Drinking Bordeaux at room temperature is not a social faux pas rising to the level of calling Barack Obama ‘boy’ at a State Dinner or asking Jennifer Lopez’s mom to bring some more clean towels to your hotel suite. Nor is it tantamount to accidentally referring to Austria as ‘Anschluß Österreich’ in a conversation with Georg Riedel.
But it’s close.
Because, in an actual conversation with Georg Riedel—a tenth-generation lead crystal wine glassmaker at Riedel Glas Austria—the old Schluchtenscheißer pointed out the following:
‘Red wines have been consumed too warm. You are losing out on the mouth feel, the freshness of the wine, if you serve it at room temperature.’
You might as well be drinking Veuve Cliquot from a champagne flute.
Never mind that the great Stephen Wright once pointed out that every room is room temperature, Riedel’s Australian manager Mark Baulderstone concurs:
‘Anything drunk above 18C is too hot.’
I have no idea what 18C is, nor do I have the slightest interest in Googling it to find out since I’ll drink anything anytime at any temperature, but I know that his follow-up statement was even weirder:
‘The ideal room temperature is one where you need to wear a jacket. If you are sitting there in shorts, I guarantee your wine will be too hot. Ask for an ice bucket, make it into a big slushy, put it in there for 10 minutes and I guarantee your wine will be at the right temperature.”
That’s a bucket load of guarantees, Mark. Likewise, I guarantee that if they serve you when you’re dressed in shorts, it’s not the type of joint that has ice buckets.
Moving On…
Mark and Georg also maintain that the proper vessel from which to sup sparkles is a Burgundy glass, saying, ‘The flute is for special occasions, when a small amount is required. Otherwise, look at a wine glass and it will do a much better job for you.’
On this I agree. The last time I drank champagne from a flute it all poured out the G# keyhole.
A Poor Joke, I Concur. And Something Else With Which I Concur…
…The last time my family went into the wine glass making business, we realized that it would be a brilliant marketing move if we could convince everyone on earth that they need a different wine glass for every single wine label in their cellar, and then, as soon as they bought our complete collection, to begin a campaign to convince them that those glasses were the wrong shape to begin with.
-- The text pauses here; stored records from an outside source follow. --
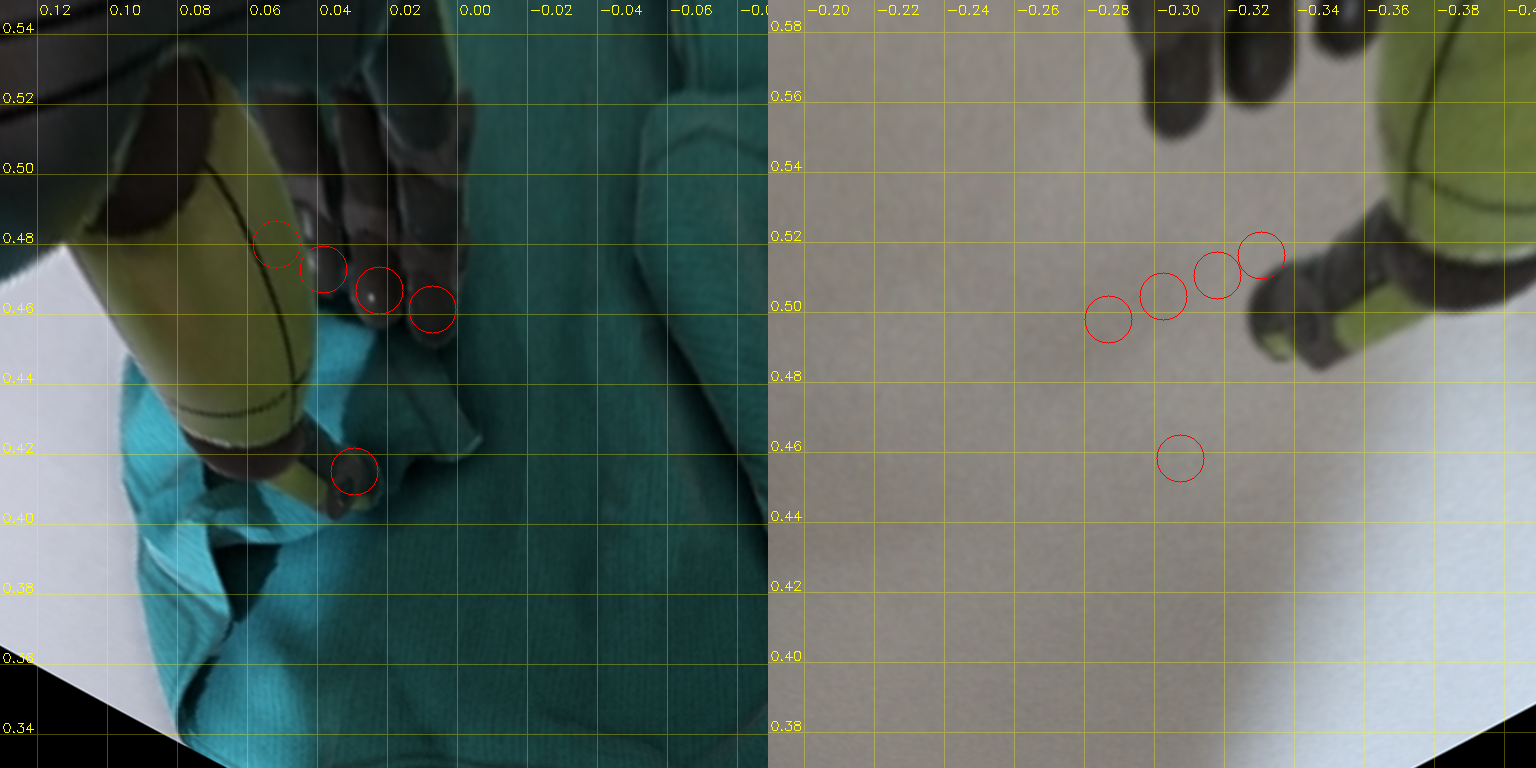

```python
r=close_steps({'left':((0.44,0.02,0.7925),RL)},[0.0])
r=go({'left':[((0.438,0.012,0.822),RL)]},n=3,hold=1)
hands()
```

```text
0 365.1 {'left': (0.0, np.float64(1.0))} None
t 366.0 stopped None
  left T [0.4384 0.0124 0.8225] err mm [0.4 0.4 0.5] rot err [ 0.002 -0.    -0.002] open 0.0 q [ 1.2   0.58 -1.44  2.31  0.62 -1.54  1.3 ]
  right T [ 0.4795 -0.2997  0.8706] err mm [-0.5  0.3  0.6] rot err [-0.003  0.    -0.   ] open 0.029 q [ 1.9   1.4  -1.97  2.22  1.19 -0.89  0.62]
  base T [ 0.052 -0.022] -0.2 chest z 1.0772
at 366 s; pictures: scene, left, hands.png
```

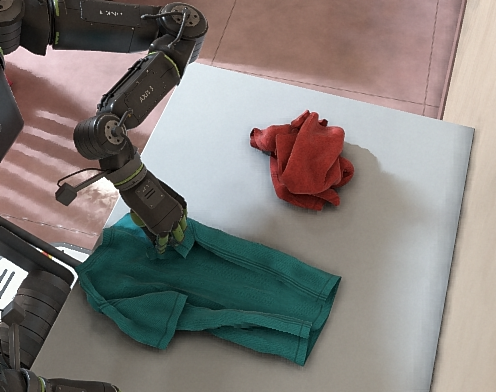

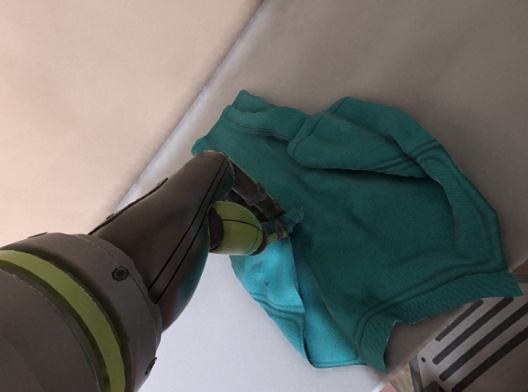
Like Georg of Riedel Glas, who tells me that my $70 Riedel 4400/28 Sommeliers Vintage Champagne Flute is really not the best choice for Champagne after all. Instead, he thinks I should invest in a $106 Riedel Sommeliers Burgundy Grand Cru Single Stem Glass.
My bad. Although, for the record, Georg: With that kind of chutzpah (and cheddar in the cheese chest), I’d think you could afford an ‘e’ for your first name and an another ‘s’ for Riedel Glas.
Goblet Gobshite
Wine people have argued for many years about the ultimate value of this wide array of Riedel stemware, and I have participated in several demonstrations and at least one good-natured scam in which the same wine was poured into four different styles of glass, and indeed, I picked up different nuances depending on the bowl.
Obviously, I am not oblivious to the art, alchemy and marketing schtick behind the form follows function of Riedel glassware, or else I wouldn’t bother writing about it. And for the most part, the theories are pretty sound: Certain shapes can in fact, deliver enhanced experiences with certain wine. No argument here.
But can you find a glass for a tenth of Riedel’s ransom that presents wine by applying same basic principals? You can. Start with an ISO wine tasting glass, in which the mouth is narrower than the convex part and effectively concentrates the bouquet. It sells for around $6, and is perfectly adequate for most table wines, being thin, inert and, though somewhat clunky in appearance, a wonderful workhorse that leaves sufficient space to swirl and sniff.
It’s a bit large for dessert or fortified wines—I’ll give you that.
And as for wine temperature and you sitting there in your cutoffs demanding a slush-filled wine bucket in which to cryo-trash your 1998 Close de Vougeot Grand Cru?
With apologies to balderdash Baulderstone, you’d be pulling a bigger banquet boner than if you went to a State Dinner and referred to Barack Hussein Obama as Iraq Saddam Osama.